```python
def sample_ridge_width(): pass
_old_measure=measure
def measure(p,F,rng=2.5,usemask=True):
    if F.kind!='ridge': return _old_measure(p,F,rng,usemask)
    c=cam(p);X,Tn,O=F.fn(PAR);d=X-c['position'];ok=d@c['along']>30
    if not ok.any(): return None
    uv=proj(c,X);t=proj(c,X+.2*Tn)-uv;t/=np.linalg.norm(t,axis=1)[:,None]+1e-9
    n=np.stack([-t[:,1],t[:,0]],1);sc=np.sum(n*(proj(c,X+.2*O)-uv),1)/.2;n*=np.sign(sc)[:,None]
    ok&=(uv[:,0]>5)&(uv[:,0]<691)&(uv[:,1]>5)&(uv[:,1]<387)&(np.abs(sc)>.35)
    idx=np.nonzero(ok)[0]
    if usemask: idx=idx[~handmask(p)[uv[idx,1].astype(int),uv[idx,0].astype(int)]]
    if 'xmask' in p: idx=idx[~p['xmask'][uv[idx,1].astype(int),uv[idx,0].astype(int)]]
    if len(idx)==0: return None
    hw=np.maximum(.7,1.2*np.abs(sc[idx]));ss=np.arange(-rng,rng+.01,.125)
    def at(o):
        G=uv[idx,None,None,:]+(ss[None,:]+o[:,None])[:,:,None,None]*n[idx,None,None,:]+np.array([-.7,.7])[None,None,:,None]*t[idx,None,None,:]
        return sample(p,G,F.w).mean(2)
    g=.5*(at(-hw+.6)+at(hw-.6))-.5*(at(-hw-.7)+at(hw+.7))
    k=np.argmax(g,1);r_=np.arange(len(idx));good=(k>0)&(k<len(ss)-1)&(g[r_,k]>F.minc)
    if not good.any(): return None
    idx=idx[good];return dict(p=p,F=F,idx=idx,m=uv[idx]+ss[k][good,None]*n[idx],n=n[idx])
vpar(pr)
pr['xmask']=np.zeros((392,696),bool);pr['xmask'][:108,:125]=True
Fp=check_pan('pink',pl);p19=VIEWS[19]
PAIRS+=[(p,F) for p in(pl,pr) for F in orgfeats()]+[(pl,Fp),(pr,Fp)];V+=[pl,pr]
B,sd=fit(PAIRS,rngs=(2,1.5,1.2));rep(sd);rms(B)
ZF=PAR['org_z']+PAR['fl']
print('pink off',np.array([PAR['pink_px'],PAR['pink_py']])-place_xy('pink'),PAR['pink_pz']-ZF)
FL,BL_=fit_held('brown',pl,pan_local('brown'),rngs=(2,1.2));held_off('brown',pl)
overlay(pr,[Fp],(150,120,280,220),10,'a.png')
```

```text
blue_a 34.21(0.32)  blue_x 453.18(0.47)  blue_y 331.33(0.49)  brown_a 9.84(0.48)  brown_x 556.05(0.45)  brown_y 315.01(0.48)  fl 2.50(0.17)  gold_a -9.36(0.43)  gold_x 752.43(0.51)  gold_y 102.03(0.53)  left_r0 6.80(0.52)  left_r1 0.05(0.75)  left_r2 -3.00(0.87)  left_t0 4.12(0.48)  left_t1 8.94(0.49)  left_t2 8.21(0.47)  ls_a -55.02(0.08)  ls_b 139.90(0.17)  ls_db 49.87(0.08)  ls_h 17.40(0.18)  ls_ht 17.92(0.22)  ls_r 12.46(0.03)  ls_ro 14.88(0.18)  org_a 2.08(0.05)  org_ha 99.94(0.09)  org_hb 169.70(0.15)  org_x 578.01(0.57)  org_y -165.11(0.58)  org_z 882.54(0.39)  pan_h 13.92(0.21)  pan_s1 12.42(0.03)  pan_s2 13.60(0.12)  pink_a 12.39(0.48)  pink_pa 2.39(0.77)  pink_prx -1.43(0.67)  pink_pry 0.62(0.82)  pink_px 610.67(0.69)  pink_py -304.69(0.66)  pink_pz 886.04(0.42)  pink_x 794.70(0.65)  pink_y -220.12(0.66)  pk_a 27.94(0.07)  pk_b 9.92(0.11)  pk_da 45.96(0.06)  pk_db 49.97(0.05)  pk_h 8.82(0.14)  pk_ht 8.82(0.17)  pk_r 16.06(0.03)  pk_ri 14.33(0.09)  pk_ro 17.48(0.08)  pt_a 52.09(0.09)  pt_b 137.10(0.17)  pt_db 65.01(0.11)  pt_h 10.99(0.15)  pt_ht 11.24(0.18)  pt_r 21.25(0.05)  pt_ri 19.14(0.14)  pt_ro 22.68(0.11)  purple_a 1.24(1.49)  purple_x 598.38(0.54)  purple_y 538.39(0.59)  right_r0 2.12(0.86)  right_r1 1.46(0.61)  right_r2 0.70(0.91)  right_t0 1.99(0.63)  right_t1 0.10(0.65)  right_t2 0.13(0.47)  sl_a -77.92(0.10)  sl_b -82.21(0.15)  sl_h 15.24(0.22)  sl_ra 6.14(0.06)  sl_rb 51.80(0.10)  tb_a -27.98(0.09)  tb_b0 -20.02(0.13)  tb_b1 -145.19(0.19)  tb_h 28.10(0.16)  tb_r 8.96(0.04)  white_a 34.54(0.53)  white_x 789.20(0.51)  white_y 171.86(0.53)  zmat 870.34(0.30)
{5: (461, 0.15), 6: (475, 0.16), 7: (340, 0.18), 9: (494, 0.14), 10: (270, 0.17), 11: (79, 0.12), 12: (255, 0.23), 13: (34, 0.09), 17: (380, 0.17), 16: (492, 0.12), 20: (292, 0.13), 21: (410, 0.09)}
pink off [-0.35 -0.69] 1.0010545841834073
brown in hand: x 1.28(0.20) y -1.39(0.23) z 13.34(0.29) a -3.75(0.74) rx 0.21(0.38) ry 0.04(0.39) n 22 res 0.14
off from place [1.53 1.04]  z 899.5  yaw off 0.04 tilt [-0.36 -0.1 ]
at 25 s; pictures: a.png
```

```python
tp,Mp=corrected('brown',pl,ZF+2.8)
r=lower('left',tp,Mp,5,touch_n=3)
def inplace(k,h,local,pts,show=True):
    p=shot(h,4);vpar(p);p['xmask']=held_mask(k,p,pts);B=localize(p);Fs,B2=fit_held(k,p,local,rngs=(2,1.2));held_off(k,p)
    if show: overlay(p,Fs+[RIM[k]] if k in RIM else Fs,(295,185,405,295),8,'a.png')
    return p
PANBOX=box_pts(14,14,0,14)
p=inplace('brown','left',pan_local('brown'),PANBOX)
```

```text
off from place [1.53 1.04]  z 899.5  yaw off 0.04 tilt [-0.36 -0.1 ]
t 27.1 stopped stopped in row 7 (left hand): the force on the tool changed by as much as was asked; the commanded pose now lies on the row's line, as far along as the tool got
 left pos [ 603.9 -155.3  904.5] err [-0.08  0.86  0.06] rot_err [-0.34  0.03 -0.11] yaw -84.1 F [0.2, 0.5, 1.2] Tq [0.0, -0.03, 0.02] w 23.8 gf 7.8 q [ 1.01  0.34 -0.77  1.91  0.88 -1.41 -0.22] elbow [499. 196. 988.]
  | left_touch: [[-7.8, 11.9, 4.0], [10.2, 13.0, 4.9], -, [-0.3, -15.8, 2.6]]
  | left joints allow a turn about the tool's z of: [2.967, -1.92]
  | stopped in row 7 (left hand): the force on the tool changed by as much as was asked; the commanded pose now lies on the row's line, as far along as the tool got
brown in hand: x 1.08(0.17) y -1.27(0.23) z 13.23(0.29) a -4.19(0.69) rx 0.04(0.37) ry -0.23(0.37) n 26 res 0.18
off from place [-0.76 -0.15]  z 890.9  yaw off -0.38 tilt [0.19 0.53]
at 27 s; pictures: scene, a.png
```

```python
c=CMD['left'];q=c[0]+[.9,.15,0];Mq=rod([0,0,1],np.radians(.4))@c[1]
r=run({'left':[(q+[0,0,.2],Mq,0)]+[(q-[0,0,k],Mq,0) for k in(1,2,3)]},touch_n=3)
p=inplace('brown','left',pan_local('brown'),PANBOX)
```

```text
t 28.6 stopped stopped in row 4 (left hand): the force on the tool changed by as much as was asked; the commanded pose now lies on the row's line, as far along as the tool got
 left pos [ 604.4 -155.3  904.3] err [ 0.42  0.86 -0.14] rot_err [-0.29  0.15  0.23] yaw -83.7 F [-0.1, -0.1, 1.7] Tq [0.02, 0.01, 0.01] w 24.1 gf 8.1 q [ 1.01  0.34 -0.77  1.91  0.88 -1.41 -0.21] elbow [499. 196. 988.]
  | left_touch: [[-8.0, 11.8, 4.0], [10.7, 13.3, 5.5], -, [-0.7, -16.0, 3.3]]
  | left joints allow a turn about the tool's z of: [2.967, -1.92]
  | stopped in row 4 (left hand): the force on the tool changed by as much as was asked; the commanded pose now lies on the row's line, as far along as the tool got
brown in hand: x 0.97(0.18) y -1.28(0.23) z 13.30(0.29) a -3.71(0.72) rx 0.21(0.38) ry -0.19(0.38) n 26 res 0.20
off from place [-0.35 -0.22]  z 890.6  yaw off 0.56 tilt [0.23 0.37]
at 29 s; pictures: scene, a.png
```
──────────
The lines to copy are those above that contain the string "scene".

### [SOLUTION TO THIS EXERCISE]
at 27 s; pictures: scene, a.png
at 29 s; pictures: scene, a.png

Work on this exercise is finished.